Female Circumcision:Nicking or Cutting: Is Either Ethical?

There is some current controversy about an April 26, 2010 statement of policy by the American Academy of Pediatrics (AAP) and published in Pediatrics which suggests to pediatricians that though ritual female circumcision should be continued to be illegal in the United States, the federal government ought to allow physicians to perform simple "nicking" of the female child's genitalia as a nominal  acceptance of the family's request for full ritual circumcision and along with education of the family regarding the immediate and long term harms of full circumcision. These actions may reduce the probability that the family will take the child overseas for full circumcision.  Read the pdf file from Pediatrics to learn all about female circumcision and the suggestions and recommendations made by the AAP. For a description of the controversy read the article in the New York Times May 6 2010 edition.

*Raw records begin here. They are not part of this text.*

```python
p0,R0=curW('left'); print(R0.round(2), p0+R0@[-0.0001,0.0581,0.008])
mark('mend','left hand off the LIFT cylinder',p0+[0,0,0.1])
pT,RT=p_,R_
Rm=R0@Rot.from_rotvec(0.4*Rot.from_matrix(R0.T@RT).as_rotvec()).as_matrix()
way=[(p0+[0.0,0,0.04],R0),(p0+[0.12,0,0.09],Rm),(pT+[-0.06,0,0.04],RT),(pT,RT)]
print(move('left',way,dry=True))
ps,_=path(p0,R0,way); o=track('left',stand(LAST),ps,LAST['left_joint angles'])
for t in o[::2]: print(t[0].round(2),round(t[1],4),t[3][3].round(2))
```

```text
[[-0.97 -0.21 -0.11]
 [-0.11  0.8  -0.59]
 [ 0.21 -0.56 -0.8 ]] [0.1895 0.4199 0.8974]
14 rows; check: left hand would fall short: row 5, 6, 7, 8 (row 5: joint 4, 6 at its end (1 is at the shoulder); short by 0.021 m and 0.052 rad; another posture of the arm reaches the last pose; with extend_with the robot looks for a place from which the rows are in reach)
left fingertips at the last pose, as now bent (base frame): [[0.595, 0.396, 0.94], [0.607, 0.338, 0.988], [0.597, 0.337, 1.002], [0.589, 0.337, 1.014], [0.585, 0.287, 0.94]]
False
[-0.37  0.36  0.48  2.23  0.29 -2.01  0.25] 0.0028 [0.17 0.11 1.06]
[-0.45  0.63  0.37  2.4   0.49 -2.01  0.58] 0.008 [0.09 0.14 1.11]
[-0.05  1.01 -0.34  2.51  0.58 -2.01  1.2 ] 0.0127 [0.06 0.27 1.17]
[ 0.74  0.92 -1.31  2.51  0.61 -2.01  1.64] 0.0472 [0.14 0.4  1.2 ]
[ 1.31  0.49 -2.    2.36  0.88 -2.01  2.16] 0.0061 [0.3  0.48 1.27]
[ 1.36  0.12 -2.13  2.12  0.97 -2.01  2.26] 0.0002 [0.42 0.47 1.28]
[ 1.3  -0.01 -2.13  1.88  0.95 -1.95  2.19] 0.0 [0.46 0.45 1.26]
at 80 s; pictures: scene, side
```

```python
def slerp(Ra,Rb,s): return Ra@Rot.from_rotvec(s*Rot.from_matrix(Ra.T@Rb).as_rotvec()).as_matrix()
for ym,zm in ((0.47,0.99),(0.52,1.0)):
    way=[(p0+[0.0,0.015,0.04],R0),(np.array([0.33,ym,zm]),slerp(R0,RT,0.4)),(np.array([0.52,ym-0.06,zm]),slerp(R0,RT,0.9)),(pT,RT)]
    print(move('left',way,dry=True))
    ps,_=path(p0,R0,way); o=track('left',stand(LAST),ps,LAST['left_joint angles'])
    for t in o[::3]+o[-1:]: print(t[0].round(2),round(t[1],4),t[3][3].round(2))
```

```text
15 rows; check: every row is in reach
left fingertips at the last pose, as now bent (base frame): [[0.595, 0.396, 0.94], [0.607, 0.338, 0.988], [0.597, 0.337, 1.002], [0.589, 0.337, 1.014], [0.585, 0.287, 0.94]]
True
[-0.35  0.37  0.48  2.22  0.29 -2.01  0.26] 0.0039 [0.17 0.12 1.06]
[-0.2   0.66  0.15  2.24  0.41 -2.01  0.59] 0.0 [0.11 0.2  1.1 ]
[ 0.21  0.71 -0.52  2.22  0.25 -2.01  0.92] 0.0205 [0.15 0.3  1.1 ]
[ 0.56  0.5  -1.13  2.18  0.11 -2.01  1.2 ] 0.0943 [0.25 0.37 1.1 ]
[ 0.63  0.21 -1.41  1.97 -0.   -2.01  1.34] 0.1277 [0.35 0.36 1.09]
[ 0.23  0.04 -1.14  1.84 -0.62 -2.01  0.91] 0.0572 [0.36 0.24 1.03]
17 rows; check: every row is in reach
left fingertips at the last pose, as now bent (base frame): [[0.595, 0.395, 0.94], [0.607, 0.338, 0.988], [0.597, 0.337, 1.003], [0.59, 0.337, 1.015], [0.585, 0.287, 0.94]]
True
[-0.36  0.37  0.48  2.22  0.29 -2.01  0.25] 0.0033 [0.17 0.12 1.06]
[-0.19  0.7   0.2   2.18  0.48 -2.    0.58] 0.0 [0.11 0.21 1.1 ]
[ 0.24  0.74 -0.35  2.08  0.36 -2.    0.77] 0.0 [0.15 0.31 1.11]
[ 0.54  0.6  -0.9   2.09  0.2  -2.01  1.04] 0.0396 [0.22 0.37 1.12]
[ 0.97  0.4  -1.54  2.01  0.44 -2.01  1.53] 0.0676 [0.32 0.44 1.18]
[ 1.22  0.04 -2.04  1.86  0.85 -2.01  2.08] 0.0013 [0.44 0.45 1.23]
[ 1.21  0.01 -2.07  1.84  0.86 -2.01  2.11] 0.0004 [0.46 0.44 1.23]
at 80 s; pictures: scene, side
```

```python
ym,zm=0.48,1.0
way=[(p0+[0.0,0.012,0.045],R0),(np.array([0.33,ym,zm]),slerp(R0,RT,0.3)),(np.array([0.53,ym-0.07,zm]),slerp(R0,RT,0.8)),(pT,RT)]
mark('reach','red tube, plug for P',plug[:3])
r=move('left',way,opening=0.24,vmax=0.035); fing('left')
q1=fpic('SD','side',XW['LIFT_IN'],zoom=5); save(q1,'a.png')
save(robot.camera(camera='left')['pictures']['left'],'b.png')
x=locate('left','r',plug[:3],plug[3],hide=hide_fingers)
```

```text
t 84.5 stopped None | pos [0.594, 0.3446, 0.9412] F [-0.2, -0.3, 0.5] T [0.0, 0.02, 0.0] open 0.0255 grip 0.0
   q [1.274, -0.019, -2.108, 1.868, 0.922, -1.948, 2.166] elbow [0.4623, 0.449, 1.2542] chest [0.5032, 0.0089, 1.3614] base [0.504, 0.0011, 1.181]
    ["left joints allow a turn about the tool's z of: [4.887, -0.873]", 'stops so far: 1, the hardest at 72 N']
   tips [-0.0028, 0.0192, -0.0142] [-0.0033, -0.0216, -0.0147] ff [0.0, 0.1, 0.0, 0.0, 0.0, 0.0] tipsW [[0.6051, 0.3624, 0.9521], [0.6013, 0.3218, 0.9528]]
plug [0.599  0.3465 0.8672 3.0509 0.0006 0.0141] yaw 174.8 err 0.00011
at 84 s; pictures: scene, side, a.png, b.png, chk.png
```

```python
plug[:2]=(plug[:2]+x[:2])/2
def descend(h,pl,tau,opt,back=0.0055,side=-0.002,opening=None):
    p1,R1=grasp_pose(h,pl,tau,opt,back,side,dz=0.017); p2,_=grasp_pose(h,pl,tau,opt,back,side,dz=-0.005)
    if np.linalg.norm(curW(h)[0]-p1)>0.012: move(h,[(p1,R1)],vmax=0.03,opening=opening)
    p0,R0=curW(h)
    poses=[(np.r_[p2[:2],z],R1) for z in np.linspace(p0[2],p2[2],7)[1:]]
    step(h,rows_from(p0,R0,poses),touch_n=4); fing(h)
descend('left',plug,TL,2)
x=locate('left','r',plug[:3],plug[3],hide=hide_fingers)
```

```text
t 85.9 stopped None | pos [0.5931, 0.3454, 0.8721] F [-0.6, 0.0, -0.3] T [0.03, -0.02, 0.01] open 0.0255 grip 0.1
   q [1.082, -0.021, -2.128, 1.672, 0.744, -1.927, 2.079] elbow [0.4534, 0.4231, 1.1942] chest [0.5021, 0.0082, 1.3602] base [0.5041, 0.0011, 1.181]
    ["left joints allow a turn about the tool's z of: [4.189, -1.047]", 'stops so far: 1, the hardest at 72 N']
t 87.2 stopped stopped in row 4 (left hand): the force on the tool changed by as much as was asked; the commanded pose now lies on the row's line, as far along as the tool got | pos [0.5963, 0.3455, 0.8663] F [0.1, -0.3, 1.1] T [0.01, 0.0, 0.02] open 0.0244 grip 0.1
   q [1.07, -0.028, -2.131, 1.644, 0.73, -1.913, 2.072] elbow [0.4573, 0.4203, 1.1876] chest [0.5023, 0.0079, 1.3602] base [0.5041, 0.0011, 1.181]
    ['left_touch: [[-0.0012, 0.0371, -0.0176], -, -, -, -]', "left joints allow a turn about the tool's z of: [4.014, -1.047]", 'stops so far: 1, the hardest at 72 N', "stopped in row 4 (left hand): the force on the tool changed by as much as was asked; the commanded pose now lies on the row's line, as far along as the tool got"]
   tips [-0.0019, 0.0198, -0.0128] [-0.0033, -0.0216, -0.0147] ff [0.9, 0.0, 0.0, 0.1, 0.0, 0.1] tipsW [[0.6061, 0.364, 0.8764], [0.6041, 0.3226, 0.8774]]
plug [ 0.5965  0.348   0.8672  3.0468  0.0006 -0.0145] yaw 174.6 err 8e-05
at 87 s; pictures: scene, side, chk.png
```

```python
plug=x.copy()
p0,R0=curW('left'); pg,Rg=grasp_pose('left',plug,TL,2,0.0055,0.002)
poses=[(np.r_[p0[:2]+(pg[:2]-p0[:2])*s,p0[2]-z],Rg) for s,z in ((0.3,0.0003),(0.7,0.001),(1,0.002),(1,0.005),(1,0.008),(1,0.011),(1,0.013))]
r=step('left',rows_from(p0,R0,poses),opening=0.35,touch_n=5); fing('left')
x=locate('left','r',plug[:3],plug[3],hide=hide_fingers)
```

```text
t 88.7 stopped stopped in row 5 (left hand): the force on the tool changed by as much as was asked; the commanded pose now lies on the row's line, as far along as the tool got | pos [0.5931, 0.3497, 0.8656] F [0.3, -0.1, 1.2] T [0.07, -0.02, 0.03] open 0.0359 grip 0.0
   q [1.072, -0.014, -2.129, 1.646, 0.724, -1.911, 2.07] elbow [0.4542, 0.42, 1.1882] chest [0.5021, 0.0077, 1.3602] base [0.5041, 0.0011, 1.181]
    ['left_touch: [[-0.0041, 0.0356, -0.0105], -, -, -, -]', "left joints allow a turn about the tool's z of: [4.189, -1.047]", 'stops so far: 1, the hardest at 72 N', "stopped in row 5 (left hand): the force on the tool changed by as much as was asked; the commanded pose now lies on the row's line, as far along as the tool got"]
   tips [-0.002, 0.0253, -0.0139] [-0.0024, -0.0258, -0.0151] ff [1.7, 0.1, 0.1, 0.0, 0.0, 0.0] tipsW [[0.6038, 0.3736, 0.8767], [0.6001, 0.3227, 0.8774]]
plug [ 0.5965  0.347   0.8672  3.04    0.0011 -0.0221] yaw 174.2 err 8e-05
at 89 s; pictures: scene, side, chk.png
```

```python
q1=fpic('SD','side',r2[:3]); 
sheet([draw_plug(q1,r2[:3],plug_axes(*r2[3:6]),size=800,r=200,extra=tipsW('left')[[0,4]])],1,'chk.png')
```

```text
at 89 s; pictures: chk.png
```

Irrespective of the United States current law against any form of a non-medical procedure on a female child's genitalia, is it ethical to disregard the request of the parents for a long established and performed ritual procedure on their daughter, particularly if the ritual circumcision is also performed on the male child? Would simple nicking of the skin be a reasonable substitute for full circumcision if permitted by the parents and  be an ethical alternative for the physician to perform?

What are the limits to acceptance of norms from other cultures when requested to be performed in the multi-cultural United States?  ..Maurice.

Monday, May 03, 2010

Is Ethical Consensus Always Ethical?

Ethical consensus often sets guidelines to society as to what approach or act is a "good" and yet should that be the way ethical decisions should be made? Yesterday, on vacation in Morro Bay on the central coast of California, I found the group of seagulls which I photographed and it struck me at the time that they were making a graphic point regarding an issue that I brought up with the discussion of ethical consensus as written in the thread “Good People Doing Bad Things for Good Reasons". The black and white birds were headed and looking one way. The single colored bird was headed and looking the other way. Could one say that the black and white birds were part of a consensus and the colored bird was not? And if so, were the black and white birds looking the "right" way and the colored bird was not?  It is just this dilemma regarding the product of a consensus particularly when the way a person or society itself is guided to either the "right" or "wrong" way based on that consensus.  Or should we consider instead the direction set by the colored bird? ..Maurice.